The first page of the book has Holden telling us:

I'll just tell you about this madman stuff that happened to me about last Christmas just before I got pretty run-down and had to come out here and take it easy.

It is pretty blurry exactly what "come out here" means, but it sounds as if he is in some sort of rehab center or truancy detention center, possibly even a mental institution for "this madman stuff."

 

Against that background, one might read the opening narrative sentences of the book in a somewhat different light than simply telling a story.

If you really want to hear about it, the first thing you'll probably want to know is where I was born, and what my lousy childhood was like . . . . .

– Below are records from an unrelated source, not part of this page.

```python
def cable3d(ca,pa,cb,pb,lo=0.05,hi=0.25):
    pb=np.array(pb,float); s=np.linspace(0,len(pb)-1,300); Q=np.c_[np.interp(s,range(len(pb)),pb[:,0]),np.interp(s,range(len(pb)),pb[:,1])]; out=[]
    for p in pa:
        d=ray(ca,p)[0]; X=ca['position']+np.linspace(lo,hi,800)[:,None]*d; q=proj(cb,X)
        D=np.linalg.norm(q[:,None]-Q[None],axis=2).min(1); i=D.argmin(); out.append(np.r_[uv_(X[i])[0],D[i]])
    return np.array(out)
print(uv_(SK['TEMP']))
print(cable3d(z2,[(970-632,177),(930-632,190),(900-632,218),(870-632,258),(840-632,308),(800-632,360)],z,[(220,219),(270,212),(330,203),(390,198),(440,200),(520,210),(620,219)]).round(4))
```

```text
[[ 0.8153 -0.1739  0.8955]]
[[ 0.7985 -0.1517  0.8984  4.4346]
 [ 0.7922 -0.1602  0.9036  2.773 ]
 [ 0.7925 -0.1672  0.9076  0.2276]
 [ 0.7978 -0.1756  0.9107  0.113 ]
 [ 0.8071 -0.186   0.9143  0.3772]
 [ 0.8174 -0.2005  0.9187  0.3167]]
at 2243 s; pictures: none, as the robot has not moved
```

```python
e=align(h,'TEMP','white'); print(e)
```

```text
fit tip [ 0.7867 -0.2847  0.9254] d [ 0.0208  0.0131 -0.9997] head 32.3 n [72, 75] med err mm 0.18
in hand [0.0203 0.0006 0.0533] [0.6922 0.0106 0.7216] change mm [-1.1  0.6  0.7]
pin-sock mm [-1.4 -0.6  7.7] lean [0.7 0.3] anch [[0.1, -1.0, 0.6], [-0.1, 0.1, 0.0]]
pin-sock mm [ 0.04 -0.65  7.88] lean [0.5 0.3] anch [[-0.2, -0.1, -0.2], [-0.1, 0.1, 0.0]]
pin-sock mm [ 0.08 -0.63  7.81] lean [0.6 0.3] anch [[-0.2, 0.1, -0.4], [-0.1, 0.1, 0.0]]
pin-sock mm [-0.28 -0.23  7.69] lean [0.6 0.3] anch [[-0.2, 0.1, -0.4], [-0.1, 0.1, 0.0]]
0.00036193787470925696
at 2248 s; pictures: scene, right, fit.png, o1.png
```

That first person narrative can now sound for all the world like an answer to a general get-acquainted-question "Tell me about yourself" that an admitting officer or a counselor or a psychologist/psychiatrist might ask a patient during an interview at such a center or hospital. (Guessing wildly from my not-so-vast reading on such subjects :) ).

 

Which means that Holden is not necessarily addressing us as readers outside of the covers of the book, but rather may be addressing us as if we were a part of his story, sitting across a desk from him listening to him answer that question we asked.

 

And that further means, that we ourselves might think of ourselves as looking at Holden -- not so much for whether the events of his life appeal to us, or are interesting (I think they are) -- but rather more as if actively engaged in trying to evaluate this cynical young man sitting in front of us, to see what we make of him as a person and what makes him tick. Do we believe him?

 

Whether anything at all like that point-of-view was intended by Salinger is far from clear, but the possibility may not be accidental, given that he deliberately places the setting "out here" and mentions "madman" behavior. At any rate, it offers a way of looking at Holden as more than simply a character involved in a sequence of events in a novel.

 

Whether such a perspective will hold up throughout the book will of course remain to be seen. But so far I'm cheering for Holden.